بِسْمِ اللّٰهِ الرَّحْمٰنِ الرَّح۪يمِ

إِنَّ عَذَابَ رَبِّكَ لَوَٰقِعٌ ﴿٧

Rabbi’nin azâbı olacak muhakkak.

— Elmalılı Hamdi Yazır

مَّا لَهُۥ مِن دَافِعٍ ﴿٨

Yoktur onu hiç bir def edecek.

— Elmalılı Hamdi Yazır

يَوْمَ تَمُورُ ٱلسَّمَآءُ مَوْرًا ﴿٩

O gün ki Semâ bir çalkanış çalkanır.

— Elmalılı Hamdi Yazır

وَتَسِيرُ ٱلْجِبَالُ سَيْرًا ﴿١٠

Dağlar da bir yürüyüş yürür.

— Elmalılı Hamdi Yazır

فَوَيْلٌ يَوْمَئِذٍ لِّلْمُكَذِّبِينَ ﴿١١

Vay artık o gün o yalan diyenlere.

— Elmalılı Hamdi Yazır

ٱلَّذِينَ هُمْ فِى خَوْضٍ يَلْعَبُونَ ﴿١٢

Ki onlar daldıkları bir batakta oynayıp duruyorlar.

— Elmalılı Hamdi Yazır

يَوْمَ يُدَعُّونَ إِلَىٰ نَارِ جَهَنَّمَ دَعًّا ﴿١٣

O gün ki cehenneme bir kakılış kakılacaklar.

— Elmalılı Hamdi Yazır

هَٰذِهِ ٱلنَّارُ ٱلَّتِى كُنتُم بِهَا تُكَذِّبُونَ ﴿١٤

İşte diye: bu sizin o yalan deyip durduğunuz ateş.

— Elmalılı Hamdi Yazır

أَفَسِحْرٌ هَٰذَآ أَمْ أَنتُمْ لَا تُبْصِرُونَ ﴿١٥

Buda mı sihir?
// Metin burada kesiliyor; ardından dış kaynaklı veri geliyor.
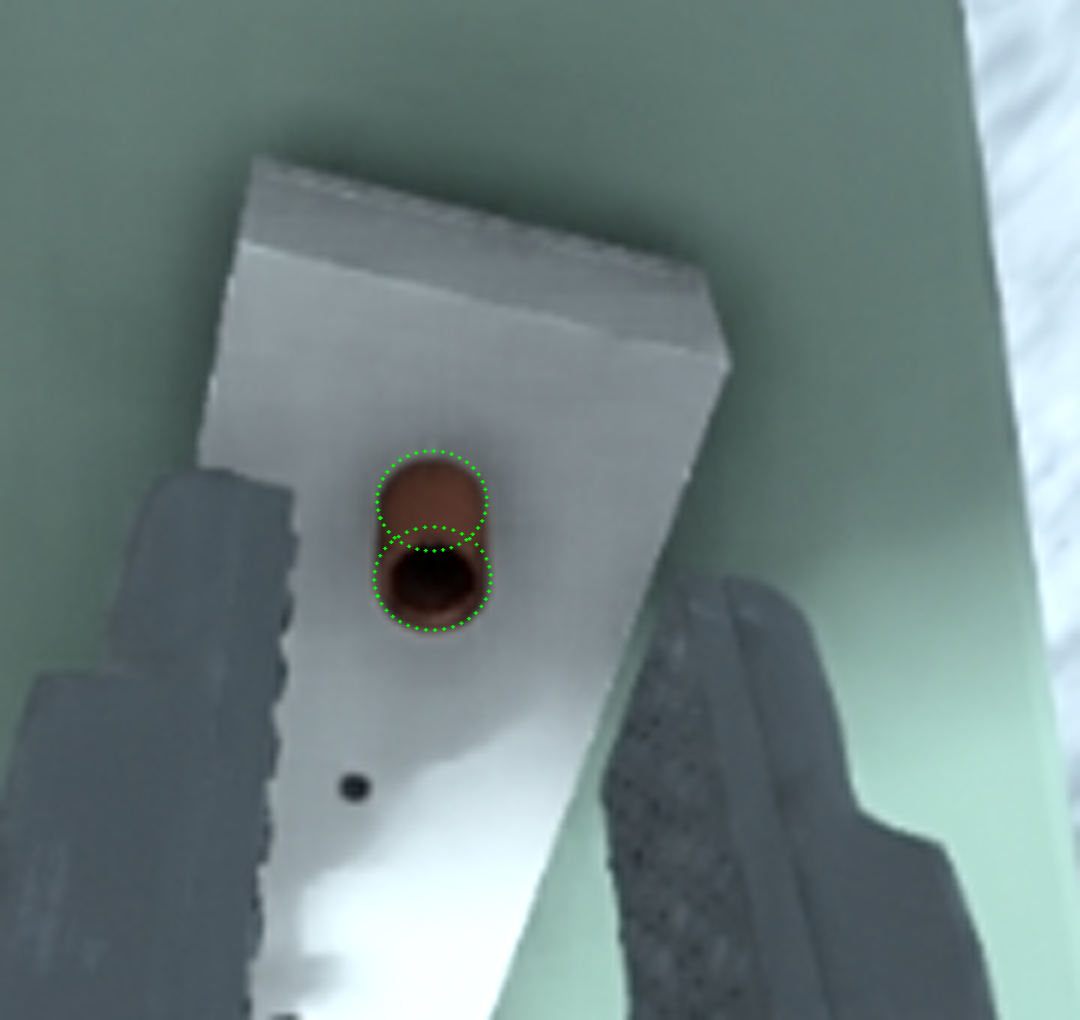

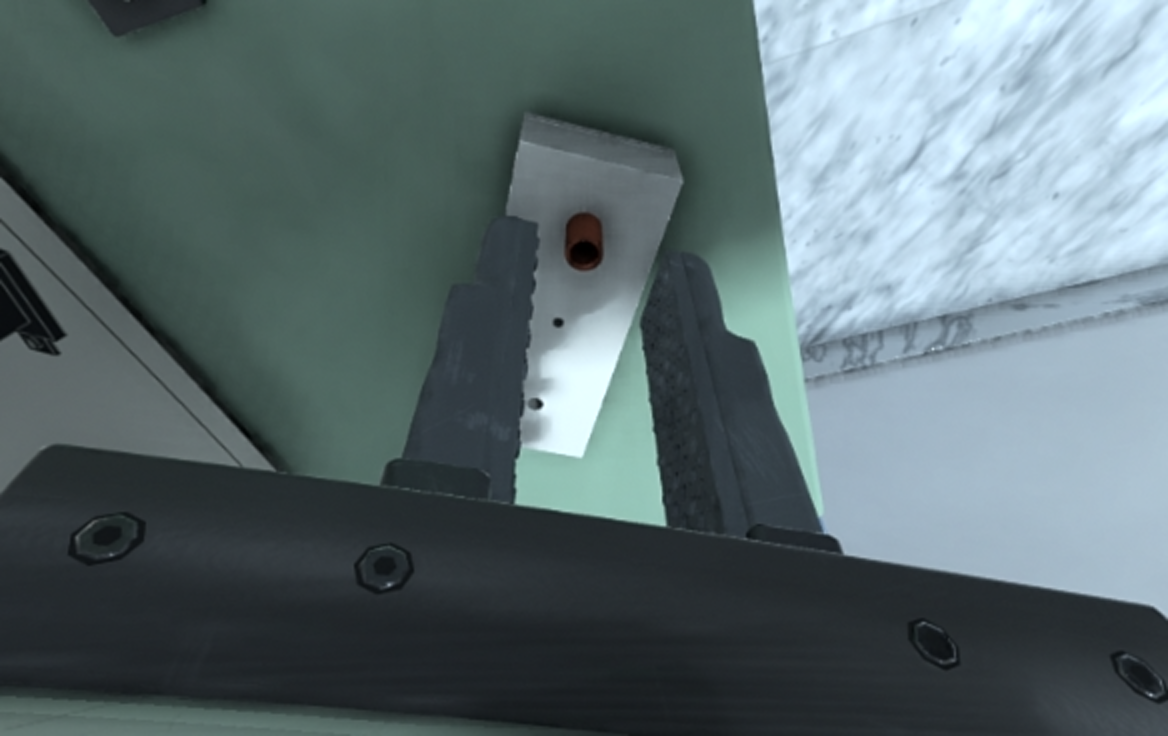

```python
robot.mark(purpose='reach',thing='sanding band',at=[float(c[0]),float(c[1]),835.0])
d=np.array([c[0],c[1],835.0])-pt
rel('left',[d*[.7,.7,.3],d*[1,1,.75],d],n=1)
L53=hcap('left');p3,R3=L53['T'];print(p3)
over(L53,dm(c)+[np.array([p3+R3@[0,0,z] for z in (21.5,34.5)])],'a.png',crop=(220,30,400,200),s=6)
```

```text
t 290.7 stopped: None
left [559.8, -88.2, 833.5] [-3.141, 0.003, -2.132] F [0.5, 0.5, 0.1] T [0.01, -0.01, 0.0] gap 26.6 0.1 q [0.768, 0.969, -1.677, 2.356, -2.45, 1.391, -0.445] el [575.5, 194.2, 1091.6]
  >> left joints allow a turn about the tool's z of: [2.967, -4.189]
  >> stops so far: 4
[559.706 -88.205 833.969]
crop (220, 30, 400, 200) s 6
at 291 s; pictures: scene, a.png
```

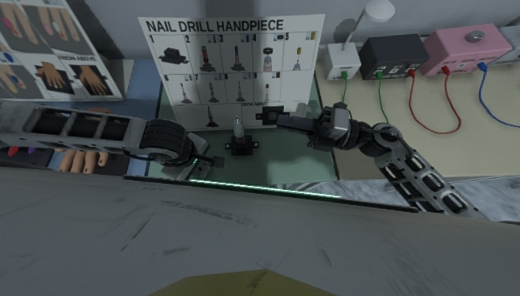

Yoksa siz görmüyorsunuz?

— Elmalılı Hamdi Yazır

ٱصْلَوْهَا فَٱصْبِرُوٓاْ أَوْ لَا تَصْبِرُواْ سَوَآءٌ عَلَيْكُمْۖ إِنَّمَا تُجْزَوْنَ مَا كُنتُمْ تَعْمَلُونَ ﴿١٦

Yaslanın ona bakalım, ister sabredin, ister etmeyin, artık hepsi bir, hep yaptıklarınızın cezasını çekeceksiniz.

— Elmalılı Hamdi Yazır

إِنَّ ٱلْمُتَّقِينَ فِى جَنَّٰتٍ وَنَعِيمٍ ﴿١٧

Fakat korunan müttakıler cennetler, nimetler içinde.